Treat startup behavior as testbench functionality that needs verification. Add smoke checks that confirm expected sequence launch and no accidental extras.

diagram
[SEQ] validation checklist

1) which sequence should auto-start in this phase?
2) did exactly that sequence start?
3) did any unexpected sequence start?
4) are arbitration metrics consistent with expected startup set?
5) does disabling default restore explicit control path?
systemverilog
task check_default_start(env e);
  if (!e.agt.sqr.seen_seq("apb_smoke_seq"))
    `uvm_error("DEF_SEQ", "expected default sequence did not start")

  if (e.agt.sqr.seen_seq("unexpected_seq"))
    `uvm_warning("DEF_SEQ", "unexpected sequence observed at startup")
endtask
diagram
[SEQ][UVM][AGT] startup visibility practice

at start_of_simulation:
  print sequencer startup plan

at end_of_main_phase:
  print started sequence list + grant counts

goal:
  startup intent and runtime behavior should match clearly

Key takeaways

  • Sequence libraries and defaults improve startup consistency and reuse.

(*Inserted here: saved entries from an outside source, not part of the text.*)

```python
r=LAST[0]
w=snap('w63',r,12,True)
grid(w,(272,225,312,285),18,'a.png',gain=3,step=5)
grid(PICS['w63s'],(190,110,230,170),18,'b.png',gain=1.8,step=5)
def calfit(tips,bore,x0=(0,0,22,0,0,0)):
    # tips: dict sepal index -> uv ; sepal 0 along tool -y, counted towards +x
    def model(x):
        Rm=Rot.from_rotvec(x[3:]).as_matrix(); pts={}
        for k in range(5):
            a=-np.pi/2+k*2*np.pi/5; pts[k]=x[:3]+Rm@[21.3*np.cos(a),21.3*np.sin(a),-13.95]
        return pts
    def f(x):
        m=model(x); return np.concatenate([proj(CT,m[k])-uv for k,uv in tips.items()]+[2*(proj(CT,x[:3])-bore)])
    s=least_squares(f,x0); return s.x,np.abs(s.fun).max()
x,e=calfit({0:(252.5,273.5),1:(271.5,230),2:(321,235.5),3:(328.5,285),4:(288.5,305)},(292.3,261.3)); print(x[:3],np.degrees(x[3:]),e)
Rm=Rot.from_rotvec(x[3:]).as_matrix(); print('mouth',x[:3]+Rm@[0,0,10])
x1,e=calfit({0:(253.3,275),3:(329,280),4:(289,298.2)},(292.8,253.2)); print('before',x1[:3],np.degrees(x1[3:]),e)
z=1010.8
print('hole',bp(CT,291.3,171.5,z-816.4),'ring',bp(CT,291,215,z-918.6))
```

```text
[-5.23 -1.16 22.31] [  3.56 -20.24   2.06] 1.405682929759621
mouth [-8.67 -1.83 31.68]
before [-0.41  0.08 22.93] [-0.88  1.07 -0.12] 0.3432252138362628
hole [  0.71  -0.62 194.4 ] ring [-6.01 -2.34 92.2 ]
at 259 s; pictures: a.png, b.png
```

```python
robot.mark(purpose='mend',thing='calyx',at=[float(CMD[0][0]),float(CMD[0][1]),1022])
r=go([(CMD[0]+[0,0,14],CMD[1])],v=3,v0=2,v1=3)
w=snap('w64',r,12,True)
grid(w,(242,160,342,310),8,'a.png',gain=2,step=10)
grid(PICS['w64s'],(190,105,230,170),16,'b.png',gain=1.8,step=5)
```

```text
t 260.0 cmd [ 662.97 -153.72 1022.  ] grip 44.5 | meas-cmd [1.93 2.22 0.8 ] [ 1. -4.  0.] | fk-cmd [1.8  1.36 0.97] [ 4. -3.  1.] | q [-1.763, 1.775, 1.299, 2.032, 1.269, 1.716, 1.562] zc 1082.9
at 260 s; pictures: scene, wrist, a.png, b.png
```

  • Default sequence policy must be explicit to avoid hidden contention.

  • Startup behavior should be validated with dedicated smoke assertions.

  • Centralized configuration prevents drift across large test suites.

Common pitfalls

  • Setting defaults in scattered tests with conflicting policies.

  • Running defaults and explicit virtual sequences simultaneously by accident.

  • Treating startup traffic as implicit and unobservable behavior.

  • Copy-pasting sequence lists instead of using libraries.